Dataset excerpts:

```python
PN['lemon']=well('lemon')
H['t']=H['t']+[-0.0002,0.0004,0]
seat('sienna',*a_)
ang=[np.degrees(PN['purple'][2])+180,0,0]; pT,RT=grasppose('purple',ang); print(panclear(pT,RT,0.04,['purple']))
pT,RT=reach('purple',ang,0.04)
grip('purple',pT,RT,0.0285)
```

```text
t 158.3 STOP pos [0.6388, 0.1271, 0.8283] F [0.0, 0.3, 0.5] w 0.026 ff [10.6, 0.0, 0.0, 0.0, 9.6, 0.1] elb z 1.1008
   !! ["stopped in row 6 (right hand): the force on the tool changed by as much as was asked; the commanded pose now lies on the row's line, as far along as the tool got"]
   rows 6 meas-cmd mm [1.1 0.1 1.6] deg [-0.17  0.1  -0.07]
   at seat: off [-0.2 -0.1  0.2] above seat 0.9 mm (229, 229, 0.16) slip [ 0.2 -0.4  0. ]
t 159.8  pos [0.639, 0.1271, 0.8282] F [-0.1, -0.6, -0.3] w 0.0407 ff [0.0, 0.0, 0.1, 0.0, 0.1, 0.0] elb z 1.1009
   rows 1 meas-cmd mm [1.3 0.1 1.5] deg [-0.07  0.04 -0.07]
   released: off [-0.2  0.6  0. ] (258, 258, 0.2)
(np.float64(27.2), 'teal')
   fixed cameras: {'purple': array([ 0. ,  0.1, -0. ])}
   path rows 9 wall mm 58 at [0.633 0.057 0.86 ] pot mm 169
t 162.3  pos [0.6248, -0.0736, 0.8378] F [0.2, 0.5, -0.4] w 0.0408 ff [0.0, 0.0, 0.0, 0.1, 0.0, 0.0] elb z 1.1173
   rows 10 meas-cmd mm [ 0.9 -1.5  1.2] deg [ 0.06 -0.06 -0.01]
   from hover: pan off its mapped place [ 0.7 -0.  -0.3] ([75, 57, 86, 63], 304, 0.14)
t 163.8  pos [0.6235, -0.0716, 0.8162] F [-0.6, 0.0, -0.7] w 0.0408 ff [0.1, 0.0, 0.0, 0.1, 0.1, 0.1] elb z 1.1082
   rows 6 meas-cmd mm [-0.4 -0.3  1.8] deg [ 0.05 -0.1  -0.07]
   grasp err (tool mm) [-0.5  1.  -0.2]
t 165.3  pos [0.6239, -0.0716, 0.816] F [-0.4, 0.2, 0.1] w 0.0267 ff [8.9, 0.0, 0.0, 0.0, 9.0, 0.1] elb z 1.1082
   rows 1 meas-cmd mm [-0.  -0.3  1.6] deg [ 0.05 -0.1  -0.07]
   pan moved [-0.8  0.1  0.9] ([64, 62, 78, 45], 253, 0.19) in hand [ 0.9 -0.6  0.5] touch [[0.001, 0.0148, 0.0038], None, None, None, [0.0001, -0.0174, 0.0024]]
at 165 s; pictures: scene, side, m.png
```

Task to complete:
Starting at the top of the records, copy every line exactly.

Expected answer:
```python
PN['lemon']=well('lemon')
H['t']=H['t']+[-0.0002,0.0004,0]
seat('sienna',*a_)
ang=[np.degrees(PN['purple'][2])+180,0,0]; pT,RT=grasppose('purple',ang); print(panclear(pT,RT,0.04,['purple']))
pT,RT=reach('purple',ang,0.04)
grip('purple',pT,RT,0.0285)
```

```text
t 158.3 STOP pos [0.6388, 0.1271, 0.8283] F [0.0, 0.3, 0.5] w 0.026 ff [10.6, 0.0, 0.0, 0.0, 9.6, 0.1] elb z 1.1008
   !! ["stopped in row 6 (right hand): the force on the tool changed by as much as was asked; the commanded pose now lies on the row's line, as far along as the tool got"]
   rows 6 meas-cmd mm [1.1 0.1 1.6] deg [-0.17  0.1  -0.07]
   at seat: off [-0.2 -0.1  0.2] above seat 0.9 mm (229, 229, 0.16) slip [ 0.2 -0.4  0. ]
t 159.8  pos [0.639, 0.1271, 0.8282] F [-0.1, -0.6, -0.3] w 0.0407 ff [0.0, 0.0, 0.1, 0.0, 0.1, 0.0] elb z 1.1009
   rows 1 meas-cmd mm [1.3 0.1 1.5] deg [-0.07  0.04 -0.07]
   released: off [-0.2  0.6  0. ] (258, 258, 0.2)
(np.float64(27.2), 'teal')
   fixed cameras: {'purple': array([ 0. ,  0.1, -0. ])}
   path rows 9 wall mm 58 at [0.633 0.057 0.86 ] pot mm 169
t 162.3  pos [0.6248, -0.0736, 0.8378] F [0.2, 0.5, -0.4] w 0.0408 ff [0.0, 0.0, 0.0, 0.1, 0.0, 0.0] elb z 1.1173
   rows 10 meas-cmd mm [ 0.9 -1.5  1.2] deg [ 0.06 -0.06 -0.01]
   from hover: pan off its mapped place [ 0.7 -0.  -0.3] ([75, 57, 86, 63], 304, 0.14)
t 163.8  pos [0.6235, -0.0716, 0.8162] F [-0.6, 0.0, -0.7] w 0.0408 ff [0.1, 0.0, 0.0, 0.1, 0.1, 0.1] elb z 1.1082
   rows 6 meas-cmd mm [-0.4 -0.3  1.8] deg [ 0.05 -0.1  -0.07]
   grasp err (tool mm) [-0.5  1.  -0.2]
t 165.3  pos [0.6239, -0.0716, 0.816] F [-0.4, 0.2, 0.1] w 0.0267 ff [8.9, 0.0, 0.0, 0.0, 9.0, 0.1] elb z 1.1082
   rows 1 meas-cmd mm [-0.  -0.3  1.6] deg [ 0.05 -0.1  -0.07]
   pan moved [-0.8  0.1  0.9] ([64, 62, 78, 45], 253, 0.19) in hand [ 0.9 -0.6  0.5] touch [[0.001, 0.0148, 0.0038], None, None, None, [0.0001, -0.0174, 0.0024]]
at 165 s; pictures: scene, side, m.png
```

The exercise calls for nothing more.